The line went dead. I stared at my phone, then at the documents in my lap, then at the couples still flowing in and out of the building. A clerk approached, asking if I needed assistance, and I realized I'd been sitting there motionless for who knows how long.

"No," I whispered, standing on unsteady legs. "I don't need anything."

The drive home passed in a blur. I kept checking my phone, willing it to ring, willing Preston's name to appear on the screen with some reasonable explanation. An accident. A misunderstanding. Anything but what my heart already knew.

He wasn't coming.

I was still wearing the white dress when Preston appeared at my door that evening, looking like he'd aged years in a single day. His usually perfect hair was disheveled, his expensive suit wrinkled, and his eyes—God, his eyes looked haunted.

"Ruby." My name came out like a prayer, broken and desperate. "I'm so sorry.

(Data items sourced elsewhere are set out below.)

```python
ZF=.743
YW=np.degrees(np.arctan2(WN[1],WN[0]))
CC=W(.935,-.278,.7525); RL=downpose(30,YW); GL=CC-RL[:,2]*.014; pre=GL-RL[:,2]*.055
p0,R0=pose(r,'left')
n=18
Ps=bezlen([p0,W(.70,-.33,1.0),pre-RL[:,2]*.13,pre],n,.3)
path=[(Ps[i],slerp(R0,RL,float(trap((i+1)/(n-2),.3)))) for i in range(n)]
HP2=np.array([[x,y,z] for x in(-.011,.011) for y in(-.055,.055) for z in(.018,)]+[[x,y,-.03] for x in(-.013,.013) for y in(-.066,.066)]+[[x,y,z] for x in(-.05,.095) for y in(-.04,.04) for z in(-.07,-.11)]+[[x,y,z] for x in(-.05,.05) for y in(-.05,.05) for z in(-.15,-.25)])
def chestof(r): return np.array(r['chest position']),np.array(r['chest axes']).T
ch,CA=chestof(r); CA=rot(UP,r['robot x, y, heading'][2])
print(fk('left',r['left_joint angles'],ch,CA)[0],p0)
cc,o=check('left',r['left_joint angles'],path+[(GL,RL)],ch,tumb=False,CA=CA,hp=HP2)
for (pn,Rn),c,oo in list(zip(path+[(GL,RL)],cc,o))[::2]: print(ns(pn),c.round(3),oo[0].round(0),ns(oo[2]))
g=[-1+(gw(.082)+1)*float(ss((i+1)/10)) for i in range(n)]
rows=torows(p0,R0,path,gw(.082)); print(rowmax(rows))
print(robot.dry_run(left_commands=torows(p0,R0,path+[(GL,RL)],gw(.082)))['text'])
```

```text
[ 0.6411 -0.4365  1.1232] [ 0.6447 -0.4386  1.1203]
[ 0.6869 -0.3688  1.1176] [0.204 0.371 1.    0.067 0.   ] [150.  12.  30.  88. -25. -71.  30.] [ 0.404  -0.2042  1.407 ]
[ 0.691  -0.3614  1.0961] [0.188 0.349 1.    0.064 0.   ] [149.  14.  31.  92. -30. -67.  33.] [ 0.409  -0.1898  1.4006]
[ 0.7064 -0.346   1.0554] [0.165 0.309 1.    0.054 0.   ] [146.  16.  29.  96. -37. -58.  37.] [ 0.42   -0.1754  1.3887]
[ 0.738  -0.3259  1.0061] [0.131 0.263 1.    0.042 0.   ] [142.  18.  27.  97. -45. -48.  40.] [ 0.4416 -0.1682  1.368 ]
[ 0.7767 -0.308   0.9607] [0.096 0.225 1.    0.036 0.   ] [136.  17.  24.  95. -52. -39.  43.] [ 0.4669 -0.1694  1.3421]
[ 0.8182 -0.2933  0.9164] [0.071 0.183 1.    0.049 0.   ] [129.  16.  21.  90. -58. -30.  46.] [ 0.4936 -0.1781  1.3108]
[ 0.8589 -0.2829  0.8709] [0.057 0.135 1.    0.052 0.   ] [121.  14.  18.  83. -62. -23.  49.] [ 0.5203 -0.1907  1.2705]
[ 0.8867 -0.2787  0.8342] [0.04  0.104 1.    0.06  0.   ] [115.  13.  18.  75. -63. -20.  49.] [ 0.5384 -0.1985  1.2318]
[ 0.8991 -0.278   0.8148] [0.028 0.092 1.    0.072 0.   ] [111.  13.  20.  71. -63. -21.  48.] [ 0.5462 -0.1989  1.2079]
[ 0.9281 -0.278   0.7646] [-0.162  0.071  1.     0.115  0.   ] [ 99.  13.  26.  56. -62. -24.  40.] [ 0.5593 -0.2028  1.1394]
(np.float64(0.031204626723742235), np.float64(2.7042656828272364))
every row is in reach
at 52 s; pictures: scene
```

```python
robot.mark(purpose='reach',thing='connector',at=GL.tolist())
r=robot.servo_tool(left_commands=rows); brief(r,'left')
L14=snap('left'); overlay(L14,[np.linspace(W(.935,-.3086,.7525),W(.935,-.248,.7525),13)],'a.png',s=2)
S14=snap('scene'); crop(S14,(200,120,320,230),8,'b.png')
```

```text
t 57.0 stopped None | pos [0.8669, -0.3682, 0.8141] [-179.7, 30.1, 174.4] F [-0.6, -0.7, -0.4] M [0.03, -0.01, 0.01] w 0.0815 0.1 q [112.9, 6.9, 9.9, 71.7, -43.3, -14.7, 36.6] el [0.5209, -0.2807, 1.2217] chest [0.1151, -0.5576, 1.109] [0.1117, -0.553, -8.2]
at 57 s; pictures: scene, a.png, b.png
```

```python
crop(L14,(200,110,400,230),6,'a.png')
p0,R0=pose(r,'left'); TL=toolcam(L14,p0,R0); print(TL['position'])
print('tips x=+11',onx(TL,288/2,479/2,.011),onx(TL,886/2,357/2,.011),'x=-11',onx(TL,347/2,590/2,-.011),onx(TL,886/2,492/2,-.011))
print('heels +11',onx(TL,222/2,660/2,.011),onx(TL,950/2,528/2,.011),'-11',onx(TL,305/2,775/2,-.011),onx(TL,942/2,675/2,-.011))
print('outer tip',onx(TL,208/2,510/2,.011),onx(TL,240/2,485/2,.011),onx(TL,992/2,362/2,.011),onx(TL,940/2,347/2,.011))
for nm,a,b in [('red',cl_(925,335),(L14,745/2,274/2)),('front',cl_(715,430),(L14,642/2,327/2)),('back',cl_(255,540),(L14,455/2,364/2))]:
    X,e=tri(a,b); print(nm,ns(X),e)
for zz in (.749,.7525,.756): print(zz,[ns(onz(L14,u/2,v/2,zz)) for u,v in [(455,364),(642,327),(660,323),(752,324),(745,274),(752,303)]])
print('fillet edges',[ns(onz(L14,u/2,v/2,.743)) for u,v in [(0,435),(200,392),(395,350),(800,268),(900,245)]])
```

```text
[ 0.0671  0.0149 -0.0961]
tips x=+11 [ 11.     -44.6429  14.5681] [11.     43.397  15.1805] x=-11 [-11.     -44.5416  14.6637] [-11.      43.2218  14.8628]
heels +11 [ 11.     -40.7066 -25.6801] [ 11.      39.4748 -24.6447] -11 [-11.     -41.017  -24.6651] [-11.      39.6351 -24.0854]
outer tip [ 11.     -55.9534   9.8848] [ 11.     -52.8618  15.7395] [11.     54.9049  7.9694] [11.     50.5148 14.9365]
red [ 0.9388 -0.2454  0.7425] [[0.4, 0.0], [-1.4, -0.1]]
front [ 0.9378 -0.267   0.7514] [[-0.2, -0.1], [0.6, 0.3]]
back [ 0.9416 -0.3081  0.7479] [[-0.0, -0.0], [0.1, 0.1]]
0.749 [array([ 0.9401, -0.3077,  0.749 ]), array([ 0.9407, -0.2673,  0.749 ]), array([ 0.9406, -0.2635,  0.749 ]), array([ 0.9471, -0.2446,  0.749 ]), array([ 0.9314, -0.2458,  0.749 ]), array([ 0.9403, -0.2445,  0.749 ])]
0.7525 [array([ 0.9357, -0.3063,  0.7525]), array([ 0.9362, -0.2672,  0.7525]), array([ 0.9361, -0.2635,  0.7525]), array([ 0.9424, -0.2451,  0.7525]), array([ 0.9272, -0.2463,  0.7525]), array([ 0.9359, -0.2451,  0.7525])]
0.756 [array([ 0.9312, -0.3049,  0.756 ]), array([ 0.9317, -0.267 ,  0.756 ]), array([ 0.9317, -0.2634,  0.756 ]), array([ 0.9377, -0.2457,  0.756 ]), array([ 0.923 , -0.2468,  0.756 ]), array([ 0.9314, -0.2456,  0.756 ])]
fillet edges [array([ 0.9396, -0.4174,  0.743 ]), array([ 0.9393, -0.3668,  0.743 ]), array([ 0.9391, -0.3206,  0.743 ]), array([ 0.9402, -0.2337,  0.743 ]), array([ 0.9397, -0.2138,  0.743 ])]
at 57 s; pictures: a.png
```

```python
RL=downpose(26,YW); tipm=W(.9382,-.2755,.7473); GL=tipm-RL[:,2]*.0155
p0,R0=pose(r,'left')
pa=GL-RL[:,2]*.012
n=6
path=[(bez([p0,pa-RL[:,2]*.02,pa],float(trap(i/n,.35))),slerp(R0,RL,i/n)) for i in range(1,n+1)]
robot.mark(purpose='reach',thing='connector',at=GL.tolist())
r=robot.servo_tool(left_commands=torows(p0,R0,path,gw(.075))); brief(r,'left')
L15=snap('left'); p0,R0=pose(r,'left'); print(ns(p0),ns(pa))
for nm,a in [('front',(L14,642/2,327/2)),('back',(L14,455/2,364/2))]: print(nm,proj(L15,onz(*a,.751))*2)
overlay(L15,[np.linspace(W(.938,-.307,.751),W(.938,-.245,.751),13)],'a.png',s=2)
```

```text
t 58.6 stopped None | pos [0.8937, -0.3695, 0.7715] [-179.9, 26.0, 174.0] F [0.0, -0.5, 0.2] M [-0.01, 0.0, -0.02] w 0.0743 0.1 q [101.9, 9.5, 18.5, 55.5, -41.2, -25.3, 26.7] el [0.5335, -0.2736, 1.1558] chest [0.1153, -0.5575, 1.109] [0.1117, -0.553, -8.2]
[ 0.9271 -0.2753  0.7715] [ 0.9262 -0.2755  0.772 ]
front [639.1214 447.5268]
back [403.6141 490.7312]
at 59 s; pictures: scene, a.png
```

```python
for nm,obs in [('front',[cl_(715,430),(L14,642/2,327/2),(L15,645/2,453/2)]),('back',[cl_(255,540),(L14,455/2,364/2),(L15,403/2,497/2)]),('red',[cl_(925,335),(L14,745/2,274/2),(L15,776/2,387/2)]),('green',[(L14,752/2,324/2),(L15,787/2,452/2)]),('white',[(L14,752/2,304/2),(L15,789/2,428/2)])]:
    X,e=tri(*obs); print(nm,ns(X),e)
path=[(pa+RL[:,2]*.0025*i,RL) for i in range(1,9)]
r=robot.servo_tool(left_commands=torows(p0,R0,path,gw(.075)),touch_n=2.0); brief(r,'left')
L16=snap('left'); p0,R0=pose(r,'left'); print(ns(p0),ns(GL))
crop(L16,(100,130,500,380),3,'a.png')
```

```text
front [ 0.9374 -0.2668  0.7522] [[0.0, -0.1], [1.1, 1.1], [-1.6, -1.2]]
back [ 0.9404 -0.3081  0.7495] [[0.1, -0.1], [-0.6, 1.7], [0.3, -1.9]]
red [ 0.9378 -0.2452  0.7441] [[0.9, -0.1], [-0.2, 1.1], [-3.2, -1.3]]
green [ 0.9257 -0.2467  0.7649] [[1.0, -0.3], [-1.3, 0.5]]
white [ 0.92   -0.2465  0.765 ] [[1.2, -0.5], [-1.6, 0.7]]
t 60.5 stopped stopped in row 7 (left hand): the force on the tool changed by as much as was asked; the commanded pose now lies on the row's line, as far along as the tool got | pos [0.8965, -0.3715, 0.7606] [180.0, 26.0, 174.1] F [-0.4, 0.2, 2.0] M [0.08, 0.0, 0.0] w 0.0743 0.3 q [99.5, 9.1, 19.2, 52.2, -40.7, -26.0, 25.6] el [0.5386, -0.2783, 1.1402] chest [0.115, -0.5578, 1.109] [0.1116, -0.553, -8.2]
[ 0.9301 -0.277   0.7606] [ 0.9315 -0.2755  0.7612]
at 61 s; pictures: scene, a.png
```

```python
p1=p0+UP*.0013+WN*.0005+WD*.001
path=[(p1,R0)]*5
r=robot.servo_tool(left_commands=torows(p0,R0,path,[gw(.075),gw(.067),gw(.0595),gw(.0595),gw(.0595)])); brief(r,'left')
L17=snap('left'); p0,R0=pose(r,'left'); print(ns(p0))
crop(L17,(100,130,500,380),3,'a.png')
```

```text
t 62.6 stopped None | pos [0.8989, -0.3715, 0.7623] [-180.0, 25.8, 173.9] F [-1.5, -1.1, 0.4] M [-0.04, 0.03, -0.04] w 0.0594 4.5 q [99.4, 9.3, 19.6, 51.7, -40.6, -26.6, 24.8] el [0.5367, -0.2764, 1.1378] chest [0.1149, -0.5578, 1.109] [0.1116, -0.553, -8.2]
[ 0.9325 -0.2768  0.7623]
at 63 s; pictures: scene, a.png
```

I tried to call, tried to get away, but they—"

"They?" I stepped back, letting him into my apartment but keeping distance between us. "Who's they, Preston?"

He ran his hands through his hair, pacing my small living room like a caged animal. "My mother. Victoria. She had security waiting for me. Three men, Ruby. They physically removed me from my car this morning and drove me to the Wilson estate."

The Wilson estate. Where Angelique lived. The woman Preston was supposed to marry according to some archaic family arrangement I'd foolishly believed we could overcome.

"They gave me an ultimatum," Preston continued, his voice cracking. "Fulfill my obligation to father a child with Angelique, or they'll cut me off completely. Not just financially—they'll destroy your family's business connections, ruin your father's contracts. They have that power, Ruby. You know they do."

I sank onto my couch, the white dress pooling around me like a mockery of wedding veils. "So you're choosing her."

"No!" Preston dropped to his knees in front of me, grasping my hands. "Never. I'm choosing you, but I need time. Angelique agreed to artificial insemination. No intimacy, just... clinical. Once she gives birth, in about a year, I'll be free. Free to marry you, to build the life we planned."

He pulled a piece of paper from his jacket pocket—expensive stationary with his family's letterhead. In his careful handwriting, dated and signed, was a promise: "I, Preston Kelley, swear to return and marry Ruby Andrews the day after Angelique Wilson delivers my child. My love belongs to Ruby alone."

My hands trembled as I read it. "A year?"

"One year," he whispered, pressing the paper into my palms. "I know it's asking everything of you, but I love you. Only you. This is just... temporary. A business arrangement to satisfy my family's demands."

I looked at his face, seeing the anguish there, the genuine desperation. This was Preston—the man who'd held me through countless nights, who'd planned our future in whispered conversations, who'd promised me forever.

"Okay," I heard myself say. "One year."

The next morning, I watched from my apartment window as Preston was driven away in his family's black sedan. He looked up at my window, pressing his palm against the glass of the car in a silent goodbye.

I placed his written promise in a silver frame on my bedside table, where I could see it every morning when I woke and every night before sleep. One year. I could survive one year.

When my professor, Dr. Harrison, noticed my increased dedication to research over the following weeks—the way I threw myself into data analysis and stayed late in the lab—he approached me with an opportunity.

"Ruby, I'm starting a new clinical trial project. I could use a dedicated research assistant. The work is demanding, but meaningful. Interested?"

I accepted without hesitation. The meticulous work of patient monitoring and data collection became my lifeline, each day bringing me closer to the end of my year of waiting.

Preston and I maintained minimal contact—brief, guarded text messages every few weeks. "How are you?" "Fine. You?" "Counting the days." Each exchange was a reminder of the promise sitting framed beside my bed, and the life waiting for me on the other side of this temporary hell.